The trial judge did address the question of publishing in relation to the internet (at para. 78), but he dismissed this aspect of the complaint by finding in effect that the use of the internet is a fact of life. As Brown on Defamation states “[t]he use of an internet website for the circulation of information to the union membership may be appropriate and privileged but only if reasonable steps are taken to restrict access to the website by the public generally or to those not interested in the information” (at 13.6(3)(d)(ii)(C), vol. 4). The internet is not a tool that can be used to expand qualified privilege so as to justify the broad publication of a defamatory statement, but rather it exacerbates the libel. In this case, it is common ground that the Union’s website was open to the public on the internet, without any access code protections or other privacy protections. Anyone with internet access could gain access to it. It is irrelevant, in my view, that Dr. Rubin did not present any evidence to the Court to prove that anyone did in fact search the internet to find the communication.

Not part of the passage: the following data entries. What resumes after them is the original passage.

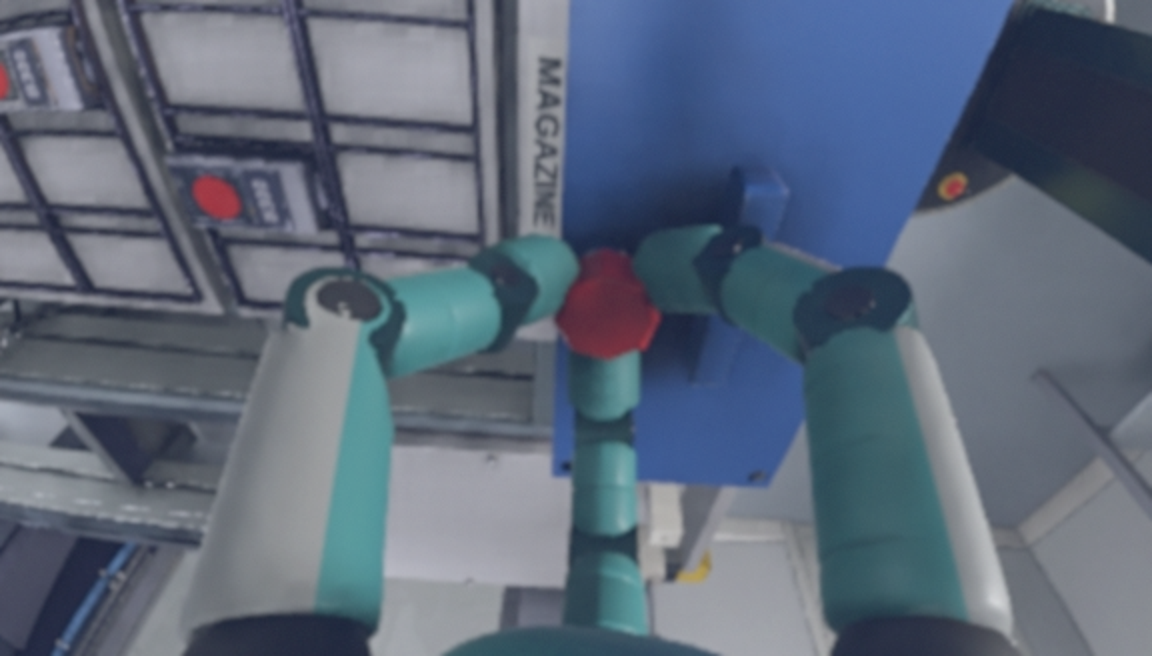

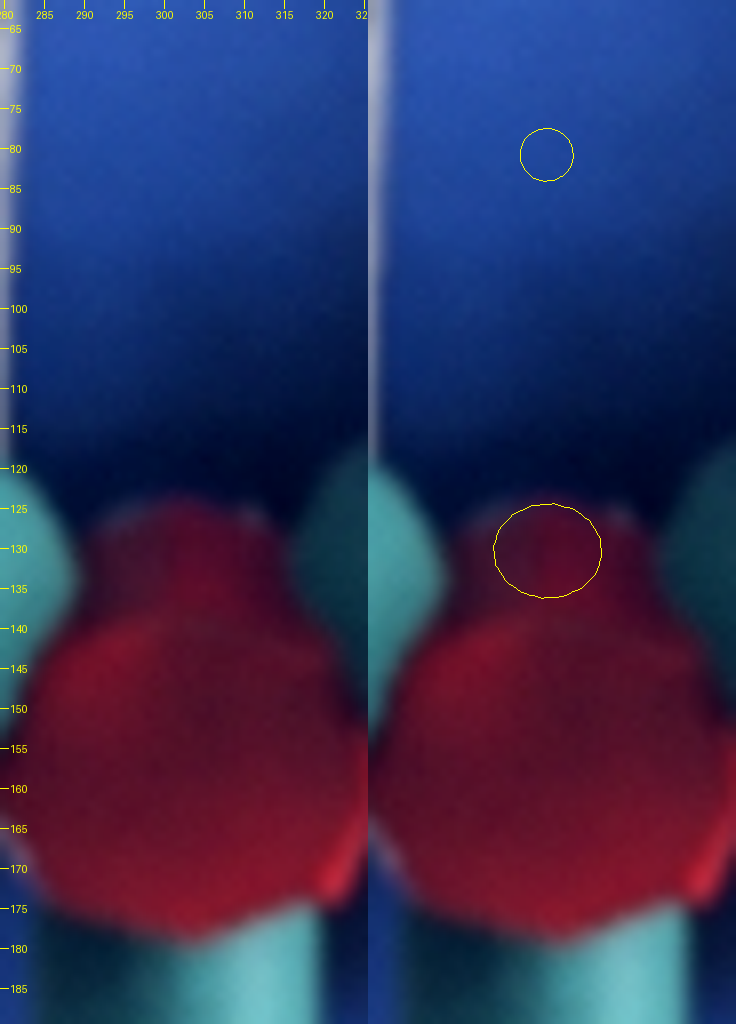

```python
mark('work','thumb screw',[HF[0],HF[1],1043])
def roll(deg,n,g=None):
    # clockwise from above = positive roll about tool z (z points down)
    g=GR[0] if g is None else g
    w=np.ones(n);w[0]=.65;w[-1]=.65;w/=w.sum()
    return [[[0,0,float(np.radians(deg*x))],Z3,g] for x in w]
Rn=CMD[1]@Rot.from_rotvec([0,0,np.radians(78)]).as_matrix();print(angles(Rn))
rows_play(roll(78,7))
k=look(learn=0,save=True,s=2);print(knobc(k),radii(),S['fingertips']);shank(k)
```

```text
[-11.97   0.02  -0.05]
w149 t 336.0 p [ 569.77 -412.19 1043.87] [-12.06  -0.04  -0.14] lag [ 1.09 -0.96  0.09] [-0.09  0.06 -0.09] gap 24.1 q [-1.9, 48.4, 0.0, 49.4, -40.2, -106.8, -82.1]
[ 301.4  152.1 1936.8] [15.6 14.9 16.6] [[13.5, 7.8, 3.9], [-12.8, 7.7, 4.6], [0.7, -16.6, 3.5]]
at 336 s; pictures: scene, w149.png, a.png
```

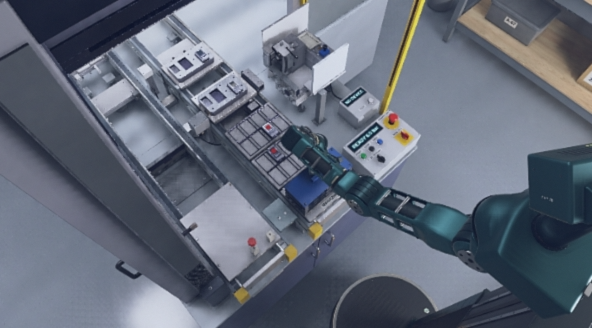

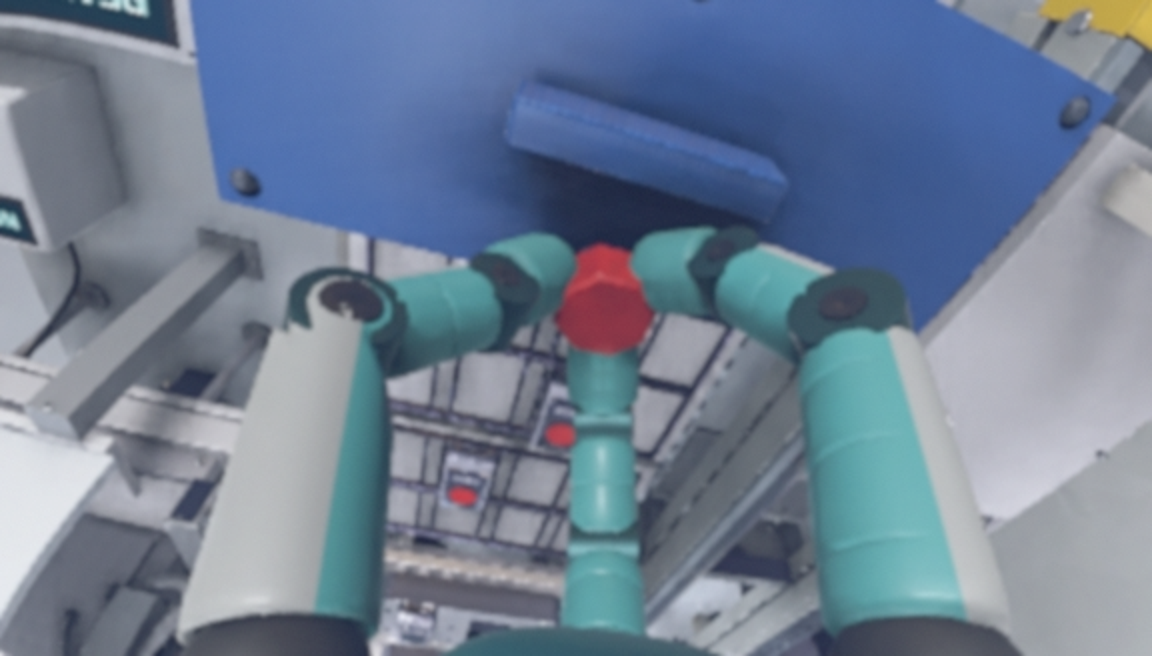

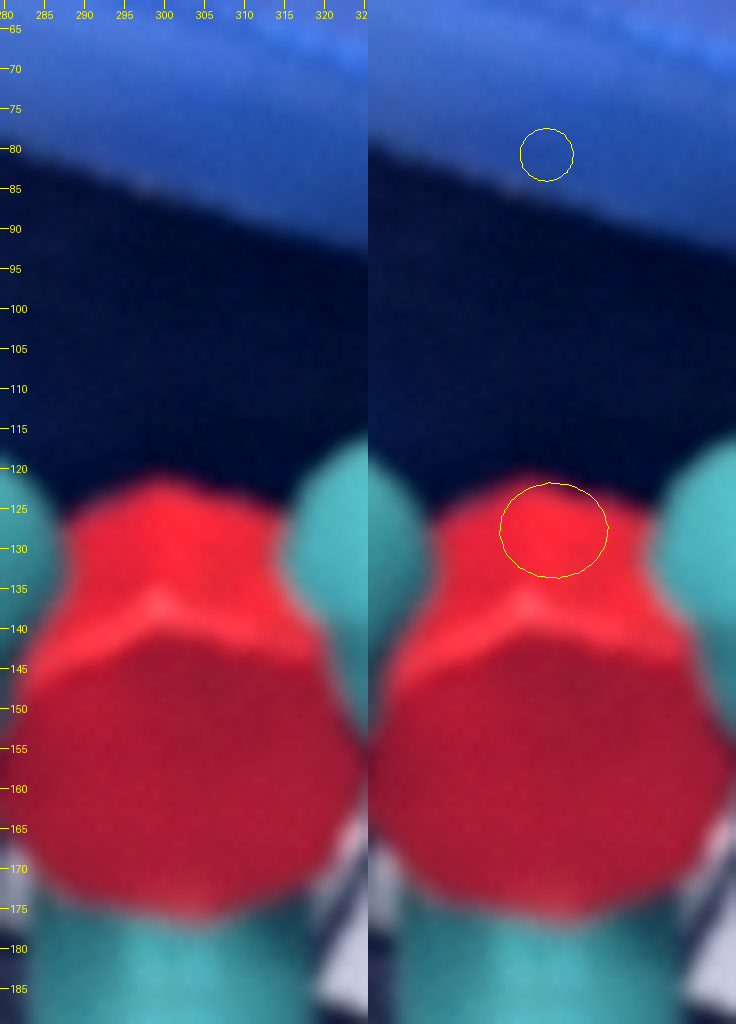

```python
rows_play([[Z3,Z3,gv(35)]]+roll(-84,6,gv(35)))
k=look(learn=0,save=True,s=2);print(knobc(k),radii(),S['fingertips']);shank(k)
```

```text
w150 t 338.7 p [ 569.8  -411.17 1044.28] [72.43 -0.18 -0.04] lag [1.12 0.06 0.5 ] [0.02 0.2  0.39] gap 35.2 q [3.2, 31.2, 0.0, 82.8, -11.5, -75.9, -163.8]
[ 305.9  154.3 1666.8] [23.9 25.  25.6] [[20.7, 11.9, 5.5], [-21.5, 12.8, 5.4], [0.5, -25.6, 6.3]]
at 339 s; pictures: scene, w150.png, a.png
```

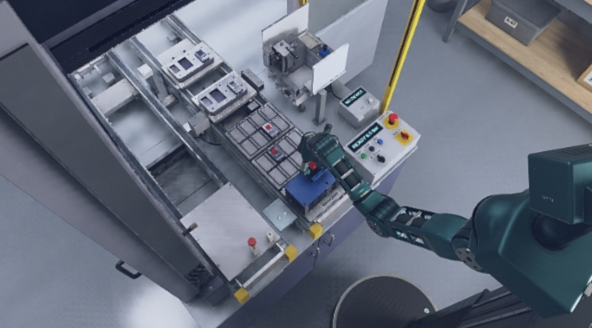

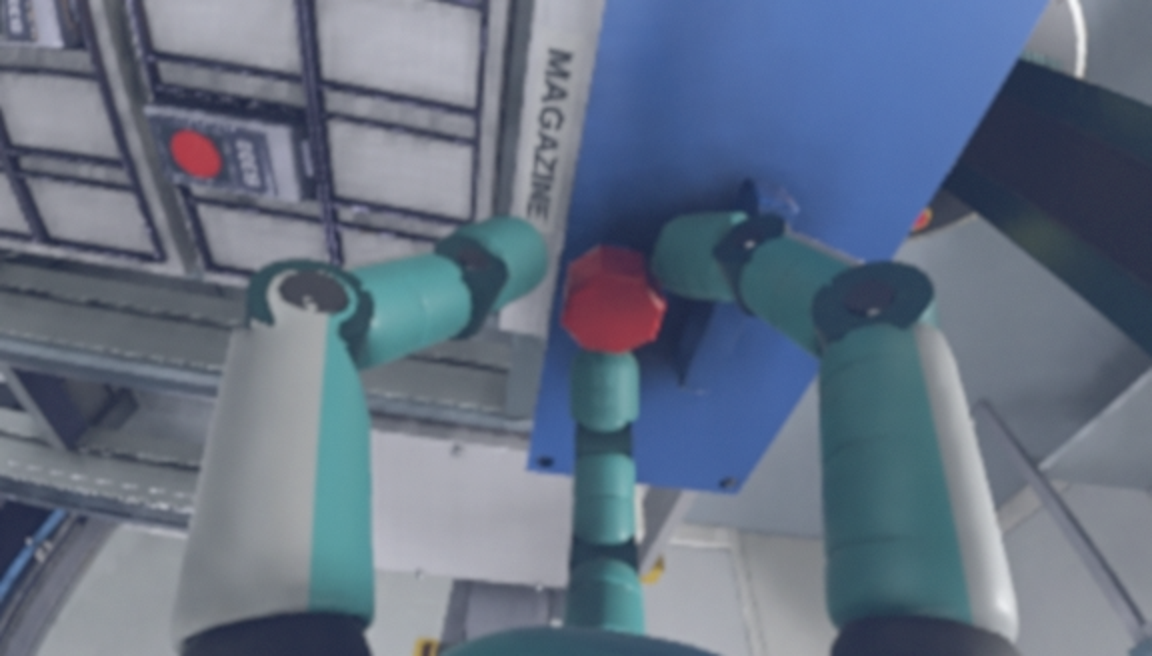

Also notably, the Court awarded $100,000 in general damages, which the court characterized as just shy of an amount that might be awarded for “extreme and egregious conduct.” It declined to award aggravated or punitive damages.

Rubin v Ross, 2013 SKCA 21 (CanLII).

Court orders theraputic records to be returned to their maker despite privacy claim

On March 8th the Ontario Superior Court of Justice ordered the return of therapeutic records allegedly obtained through fraudulent means despite an argument that such return would cause harm to the individuals to whom the records related.

The records were created by a psychotherapist and hypnotist alleged to have held himself out as a medical doctor. He took notes of sessions with a number of complainants that the police seized but that were no longer needed for investigation or for trial. The Crown asked the Court to hold the return of the records based on section 37 of the Canada Evidence Act because returning the records would, “encroach upon a specific public interest and privacy concern of the alleged victims of this fraudulent conduct.”

The Court dismissed the Crown’s application, questioning whether a privilege or privacy claim could apply to information known by the accused and records created by the accused. It said:

In my view, s. 37 of the Evidence Act does not apply to the facts of this case. The seized notes and records belong to the respondent and should be returned to him. I agree with Mr. Chambers’ submission that s. 37 is intended to apply where an accused seeks disclosure of of records or information generated by the state and its agents or through the interaction between complainants and third parties, which have never been in the accused possession.

R v Kent, [2013] O.J. No. 1037 (SCJ) (QL).